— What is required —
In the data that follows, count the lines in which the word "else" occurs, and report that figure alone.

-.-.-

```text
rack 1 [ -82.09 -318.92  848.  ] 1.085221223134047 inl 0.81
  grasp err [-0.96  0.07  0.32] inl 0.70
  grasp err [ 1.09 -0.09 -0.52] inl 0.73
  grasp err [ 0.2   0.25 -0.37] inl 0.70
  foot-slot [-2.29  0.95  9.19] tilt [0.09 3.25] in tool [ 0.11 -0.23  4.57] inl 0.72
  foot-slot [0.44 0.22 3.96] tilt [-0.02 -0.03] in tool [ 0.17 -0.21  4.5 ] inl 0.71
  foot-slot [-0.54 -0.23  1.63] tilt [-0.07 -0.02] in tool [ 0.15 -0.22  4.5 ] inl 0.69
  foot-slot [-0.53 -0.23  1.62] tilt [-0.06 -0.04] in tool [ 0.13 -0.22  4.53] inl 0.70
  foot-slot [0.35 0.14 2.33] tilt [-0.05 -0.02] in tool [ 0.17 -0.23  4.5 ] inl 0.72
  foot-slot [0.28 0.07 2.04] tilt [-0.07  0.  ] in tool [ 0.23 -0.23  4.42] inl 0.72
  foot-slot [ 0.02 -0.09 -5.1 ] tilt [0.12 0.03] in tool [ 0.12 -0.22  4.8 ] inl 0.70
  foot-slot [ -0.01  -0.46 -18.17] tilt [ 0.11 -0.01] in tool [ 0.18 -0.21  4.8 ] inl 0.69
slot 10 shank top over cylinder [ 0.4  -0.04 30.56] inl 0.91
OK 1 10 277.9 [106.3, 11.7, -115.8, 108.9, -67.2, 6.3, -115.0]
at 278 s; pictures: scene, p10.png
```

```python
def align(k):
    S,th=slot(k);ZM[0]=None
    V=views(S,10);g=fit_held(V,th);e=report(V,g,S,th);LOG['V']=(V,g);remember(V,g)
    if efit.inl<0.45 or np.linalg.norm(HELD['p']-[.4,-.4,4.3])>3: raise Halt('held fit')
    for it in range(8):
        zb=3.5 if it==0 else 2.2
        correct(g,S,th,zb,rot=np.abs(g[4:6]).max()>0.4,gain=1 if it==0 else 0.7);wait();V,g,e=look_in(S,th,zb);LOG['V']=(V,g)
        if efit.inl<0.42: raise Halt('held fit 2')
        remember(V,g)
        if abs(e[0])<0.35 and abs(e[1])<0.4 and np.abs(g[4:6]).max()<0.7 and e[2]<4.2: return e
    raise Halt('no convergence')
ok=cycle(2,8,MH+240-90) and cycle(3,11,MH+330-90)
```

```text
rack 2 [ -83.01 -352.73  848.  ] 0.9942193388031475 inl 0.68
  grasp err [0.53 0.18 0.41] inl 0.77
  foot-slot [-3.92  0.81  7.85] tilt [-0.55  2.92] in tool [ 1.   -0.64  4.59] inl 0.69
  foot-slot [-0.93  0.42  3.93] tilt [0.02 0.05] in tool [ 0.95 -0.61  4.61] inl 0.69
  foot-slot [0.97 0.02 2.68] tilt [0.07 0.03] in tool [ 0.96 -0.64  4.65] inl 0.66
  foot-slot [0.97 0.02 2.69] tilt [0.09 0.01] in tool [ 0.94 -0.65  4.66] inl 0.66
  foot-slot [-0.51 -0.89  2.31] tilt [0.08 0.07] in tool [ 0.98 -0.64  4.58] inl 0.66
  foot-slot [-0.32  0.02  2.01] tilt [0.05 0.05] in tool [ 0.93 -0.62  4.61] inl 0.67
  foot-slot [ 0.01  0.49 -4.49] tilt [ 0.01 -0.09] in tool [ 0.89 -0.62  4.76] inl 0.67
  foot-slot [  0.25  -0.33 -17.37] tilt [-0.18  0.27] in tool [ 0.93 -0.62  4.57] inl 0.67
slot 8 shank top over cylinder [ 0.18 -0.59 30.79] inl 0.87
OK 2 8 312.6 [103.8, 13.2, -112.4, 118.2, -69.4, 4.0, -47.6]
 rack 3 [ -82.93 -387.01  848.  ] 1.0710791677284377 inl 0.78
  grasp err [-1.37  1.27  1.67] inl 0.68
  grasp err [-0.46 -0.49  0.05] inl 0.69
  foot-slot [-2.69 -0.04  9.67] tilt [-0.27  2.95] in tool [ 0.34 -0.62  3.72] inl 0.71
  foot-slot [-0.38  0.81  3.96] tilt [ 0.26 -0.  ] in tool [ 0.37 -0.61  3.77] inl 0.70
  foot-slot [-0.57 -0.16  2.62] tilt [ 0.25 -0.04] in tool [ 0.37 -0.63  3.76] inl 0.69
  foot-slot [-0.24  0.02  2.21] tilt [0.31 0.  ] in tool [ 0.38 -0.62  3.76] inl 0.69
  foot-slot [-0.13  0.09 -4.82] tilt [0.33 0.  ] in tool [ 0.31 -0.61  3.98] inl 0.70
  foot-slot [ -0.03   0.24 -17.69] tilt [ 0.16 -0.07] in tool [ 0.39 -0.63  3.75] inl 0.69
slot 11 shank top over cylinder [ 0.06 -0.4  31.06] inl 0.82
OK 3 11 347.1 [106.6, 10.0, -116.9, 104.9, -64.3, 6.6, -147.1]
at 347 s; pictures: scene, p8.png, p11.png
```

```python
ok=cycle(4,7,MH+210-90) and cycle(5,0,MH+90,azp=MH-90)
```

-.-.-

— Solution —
2